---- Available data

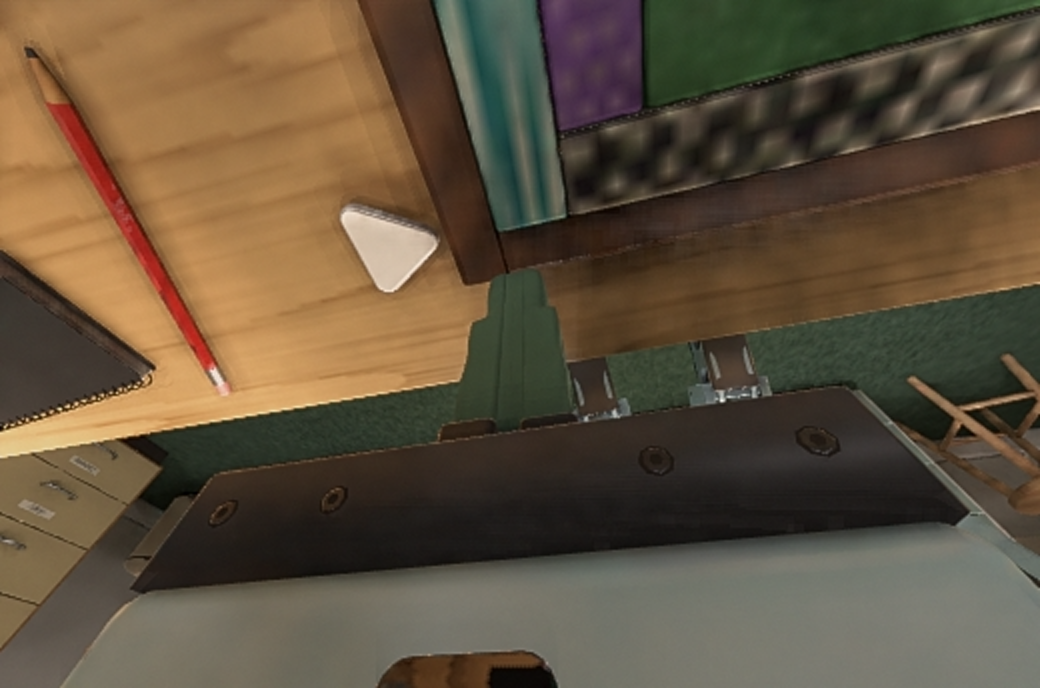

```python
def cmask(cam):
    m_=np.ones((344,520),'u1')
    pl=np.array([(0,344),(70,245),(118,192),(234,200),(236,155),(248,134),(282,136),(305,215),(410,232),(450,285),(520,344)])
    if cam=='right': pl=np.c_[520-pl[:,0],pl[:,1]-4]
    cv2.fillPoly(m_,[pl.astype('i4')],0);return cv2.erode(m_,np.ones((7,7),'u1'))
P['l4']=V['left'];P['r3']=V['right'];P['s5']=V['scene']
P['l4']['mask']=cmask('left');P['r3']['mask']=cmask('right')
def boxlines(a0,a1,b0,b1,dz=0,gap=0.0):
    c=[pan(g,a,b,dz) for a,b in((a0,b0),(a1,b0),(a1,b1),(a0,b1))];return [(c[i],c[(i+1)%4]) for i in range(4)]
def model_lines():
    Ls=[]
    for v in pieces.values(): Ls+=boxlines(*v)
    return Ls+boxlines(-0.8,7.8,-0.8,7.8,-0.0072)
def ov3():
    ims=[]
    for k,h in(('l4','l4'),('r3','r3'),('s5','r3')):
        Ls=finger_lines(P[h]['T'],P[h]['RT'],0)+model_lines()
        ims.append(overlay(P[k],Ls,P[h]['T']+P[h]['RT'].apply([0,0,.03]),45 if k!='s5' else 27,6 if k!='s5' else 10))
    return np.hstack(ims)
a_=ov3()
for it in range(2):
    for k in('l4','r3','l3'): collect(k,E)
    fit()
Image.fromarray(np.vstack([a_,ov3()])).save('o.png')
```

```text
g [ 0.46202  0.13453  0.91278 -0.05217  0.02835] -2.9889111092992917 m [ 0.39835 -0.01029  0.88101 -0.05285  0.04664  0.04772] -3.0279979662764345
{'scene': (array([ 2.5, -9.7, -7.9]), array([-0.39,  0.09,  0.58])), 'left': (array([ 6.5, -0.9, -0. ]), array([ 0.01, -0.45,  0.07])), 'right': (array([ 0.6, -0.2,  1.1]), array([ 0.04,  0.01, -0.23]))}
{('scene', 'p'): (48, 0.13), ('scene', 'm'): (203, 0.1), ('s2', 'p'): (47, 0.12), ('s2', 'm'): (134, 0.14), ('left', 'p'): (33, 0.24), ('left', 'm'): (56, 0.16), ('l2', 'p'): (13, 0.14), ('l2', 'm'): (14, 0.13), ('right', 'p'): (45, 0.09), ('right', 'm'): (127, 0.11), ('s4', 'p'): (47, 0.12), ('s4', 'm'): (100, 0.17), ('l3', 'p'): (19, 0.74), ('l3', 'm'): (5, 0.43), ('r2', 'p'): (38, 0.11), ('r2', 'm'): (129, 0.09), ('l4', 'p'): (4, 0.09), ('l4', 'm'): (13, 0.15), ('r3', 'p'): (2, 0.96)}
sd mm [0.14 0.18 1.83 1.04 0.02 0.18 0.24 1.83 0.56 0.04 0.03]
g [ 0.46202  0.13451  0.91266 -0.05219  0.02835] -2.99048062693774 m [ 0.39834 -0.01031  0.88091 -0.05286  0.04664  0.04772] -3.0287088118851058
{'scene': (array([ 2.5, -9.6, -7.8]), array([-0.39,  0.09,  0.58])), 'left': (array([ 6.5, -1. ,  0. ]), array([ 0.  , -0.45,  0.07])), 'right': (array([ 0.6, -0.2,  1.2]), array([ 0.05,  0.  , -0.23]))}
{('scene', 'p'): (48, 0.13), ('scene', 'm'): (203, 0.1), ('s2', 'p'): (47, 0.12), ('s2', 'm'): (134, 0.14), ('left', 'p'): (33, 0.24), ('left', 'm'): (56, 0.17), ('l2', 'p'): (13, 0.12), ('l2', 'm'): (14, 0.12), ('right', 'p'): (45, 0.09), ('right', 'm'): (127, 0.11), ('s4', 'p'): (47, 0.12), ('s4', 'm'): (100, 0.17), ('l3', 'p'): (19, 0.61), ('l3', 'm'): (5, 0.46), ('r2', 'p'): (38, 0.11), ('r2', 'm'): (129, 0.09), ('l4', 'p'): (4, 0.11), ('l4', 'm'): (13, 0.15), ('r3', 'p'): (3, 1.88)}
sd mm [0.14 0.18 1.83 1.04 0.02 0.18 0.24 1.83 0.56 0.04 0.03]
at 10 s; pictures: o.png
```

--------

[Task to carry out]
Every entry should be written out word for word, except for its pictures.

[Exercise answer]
```python
def cmask(cam):
    m_=np.ones((344,520),'u1')
    pl=np.array([(0,344),(70,245),(118,192),(234,200),(236,155),(248,134),(282,136),(305,215),(410,232),(450,285),(520,344)])
    if cam=='right': pl=np.c_[520-pl[:,0],pl[:,1]-4]
    cv2.fillPoly(m_,[pl.astype('i4')],0);return cv2.erode(m_,np.ones((7,7),'u1'))
P['l4']=V['left'];P['r3']=V['right'];P['s5']=V['scene']
P['l4']['mask']=cmask('left');P['r3']['mask']=cmask('right')
def boxlines(a0,a1,b0,b1,dz=0,gap=0.0):
    c=[pan(g,a,b,dz) for a,b in((a0,b0),(a1,b0),(a1,b1),(a0,b1))];return [(c[i],c[(i+1)%4]) for i in range(4)]
def model_lines():
    Ls=[]
    for v in pieces.values(): Ls+=boxlines(*v)
    return Ls+boxlines(-0.8,7.8,-0.8,7.8,-0.0072)
def ov3():
    ims=[]
    for k,h in(('l4','l4'),('r3','r3'),('s5','r3')):
        Ls=finger_lines(P[h]['T'],P[h]['RT'],0)+model_lines()
        ims.append(overlay(P[k],Ls,P[h]['T']+P[h]['RT'].apply([0,0,.03]),45 if k!='s5' else 27,6 if k!='s5' else 10))
    return np.hstack(ims)
a_=ov3()
for it in range(2):
    for k in('l4','r3','l3'): collect(k,E)
    fit()
Image.fromarray(np.vstack([a_,ov3()])).save('o.png')
```

```text
g [ 0.46202  0.13453  0.91278 -0.05217  0.02835] -2.9889111092992917 m [ 0.39835 -0.01029  0.88101 -0.05285  0.04664  0.04772] -3.0279979662764345
{'scene': (array([ 2.5, -9.7, -7.9]), array([-0.39,  0.09,  0.58])), 'left': (array([ 6.5, -0.9, -0. ]), array([ 0.01, -0.45,  0.07])), 'right': (array([ 0.6, -0.2,  1.1]), array([ 0.04,  0.01, -0.23]))}
{('scene', 'p'): (48, 0.13), ('scene', 'm'): (203, 0.1), ('s2', 'p'): (47, 0.12), ('s2', 'm'): (134, 0.14), ('left', 'p'): (33, 0.24), ('left', 'm'): (56, 0.16), ('l2', 'p'): (13, 0.14), ('l2', 'm'): (14, 0.13), ('right', 'p'): (45, 0.09), ('right', 'm'): (127, 0.11), ('s4', 'p'): (47, 0.12), ('s4', 'm'): (100, 0.17), ('l3', 'p'): (19, 0.74), ('l3', 'm'): (5, 0.43), ('r2', 'p'): (38, 0.11), ('r2', 'm'): (129, 0.09), ('l4', 'p'): (4, 0.09), ('l4', 'm'): (13, 0.15), ('r3', 'p'): (2, 0.96)}
sd mm [0.14 0.18 1.83 1.04 0.02 0.18 0.24 1.83 0.56 0.04 0.03]
g [ 0.46202  0.13451  0.91266 -0.05219  0.02835] -2.99048062693774 m [ 0.39834 -0.01031  0.88091 -0.05286  0.04664  0.04772] -3.0287088118851058
{'scene': (array([ 2.5, -9.6, -7.8]), array([-0.39,  0.09,  0.58])), 'left': (array([ 6.5, -1. ,  0. ]), array([ 0.  , -0.45,  0.07])), 'right': (array([ 0.6, -0.2,  1.2]), array([ 0.05,  0.  , -0.23]))}
{('scene', 'p'): (48, 0.13), ('scene', 'm'): (203, 0.1), ('s2', 'p'): (47, 0.12), ('s2', 'm'): (134, 0.14), ('left', 'p'): (33, 0.24), ('left', 'm'): (56, 0.17), ('l2', 'p'): (13, 0.12), ('l2', 'm'): (14, 0.12), ('right', 'p'): (45, 0.09), ('right', 'm'): (127, 0.11), ('s4', 'p'): (47, 0.12), ('s4', 'm'): (100, 0.17), ('l3', 'p'): (19, 0.61), ('l3', 'm'): (5, 0.46), ('r2', 'p'): (38, 0.11), ('r2', 'm'): (129, 0.09), ('l4', 'p'): (4, 0.11), ('l4', 'm'): (13, 0.15), ('r3', 'p'): (3, 1.88)}
sd mm [0.14 0.18 1.83 1.04 0.02 0.18 0.24 1.83 0.56 0.04 0.03]
at 10 s; pictures: o.png
```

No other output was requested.